61. Is Organically Grown Produce Healthier than other Produce?
Certified organic produce is not essentially healthier than produce that has been grown under non-organic conditions. The nutritional content of a particular vegetable doesn’t change. But the lack of synthetic pesticide residues on organically grown produce may make for a safer product. Organic products may also have higher incidences of pathogenic bacteria.

62. Organic Regulations
The USDA regulations on the definition, labeling and requirements for organic can be found at

63. Biotechnology

64. Biotechnology
Agricultural Biotechnology is a collection of scientific techniques, including genetic engineering, that are used to create, improve or modify plants, animals and microorganisms. Using conventional techniques such as selective breeding, scientists have been working to improve plants and animals for human benefit for hundreds of years.

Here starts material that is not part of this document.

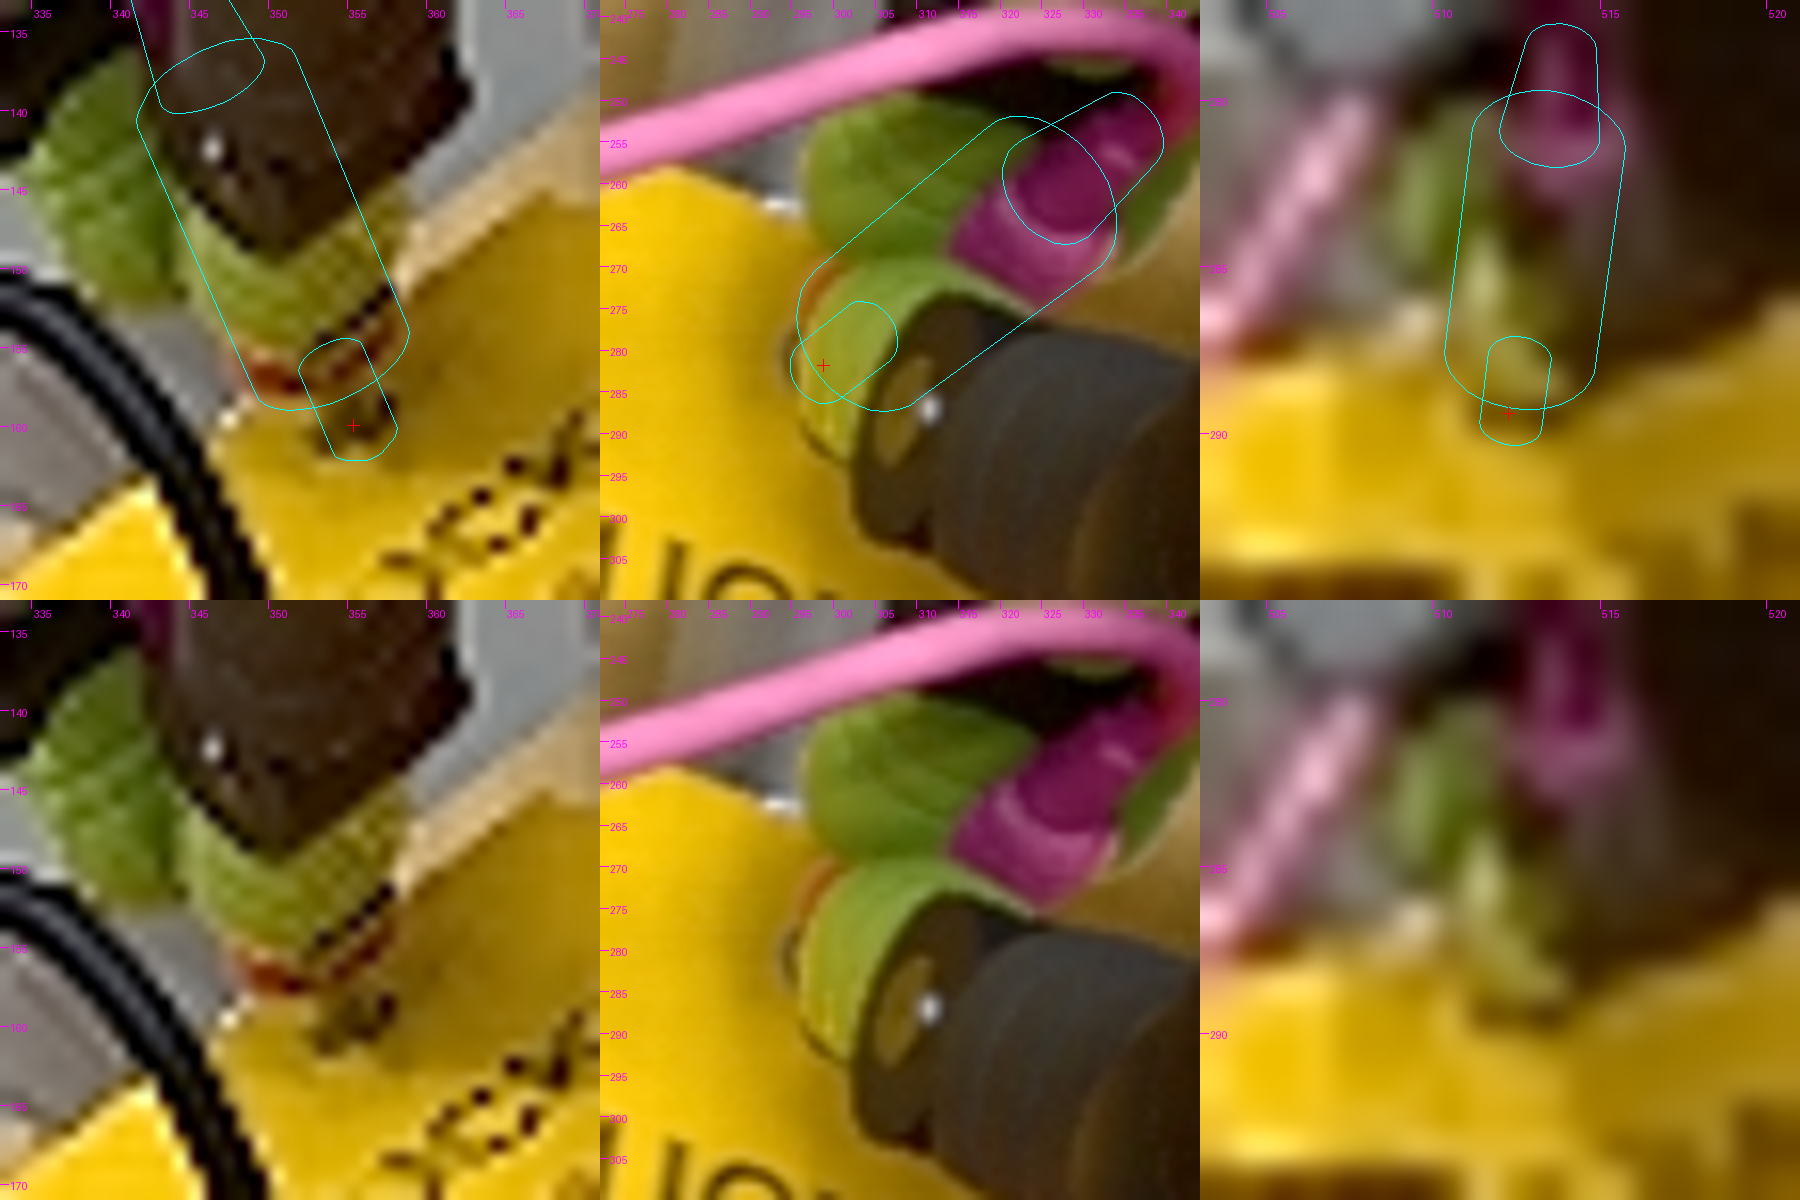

Modern techniques now enable scientists to move genes (and therefore desirable traits) in ways they could not before and with greater ease and precision.

66. Biotechnology
Biotechnology is literally the insertion of pieces of DNA into a plants DNA. Thus, the inheritable and specific properties and traits can be incorporated into the plants genetics.
Desirable traits such as resistance to plant diseases and viruses or quality and storage attributes can be specifically “engineered” into plants.

67. Benefits of Biotechnology
Crop resistance to disease, pests etc
Improved shelf life of foods
Optimization of the enzymes used in food processing
Environmental impacts through lower energy costs and less pesticide/ herbicide use.
Improved health through dietary impacts.

68. Negatives of Biotechnology
Who owns the control of patented genes and biotechnology techniques?
Cross-pollination of adjacent crops.
Allergenicity of new proteins.

69. Crops that have been Genetically Modified
Soybeans-reduced saturated fat
Soybeans-resistant to pests
Soybeans- resistant to herbicides
Corn-resistant to pests
Corn-resistant to herbicides
Tomatoes- resistant to pests
Tomatoes-delayed ripening
Golden rice-beta-carotene added to rice

70. Conclusions In this module, you should have learned about;
1)The structure, composition and color changes of fruits and vegetables.
2)The basic operations of fruit, vegetable and beverage processing.
3)What the terms “organic” and “biotechnology” refer to.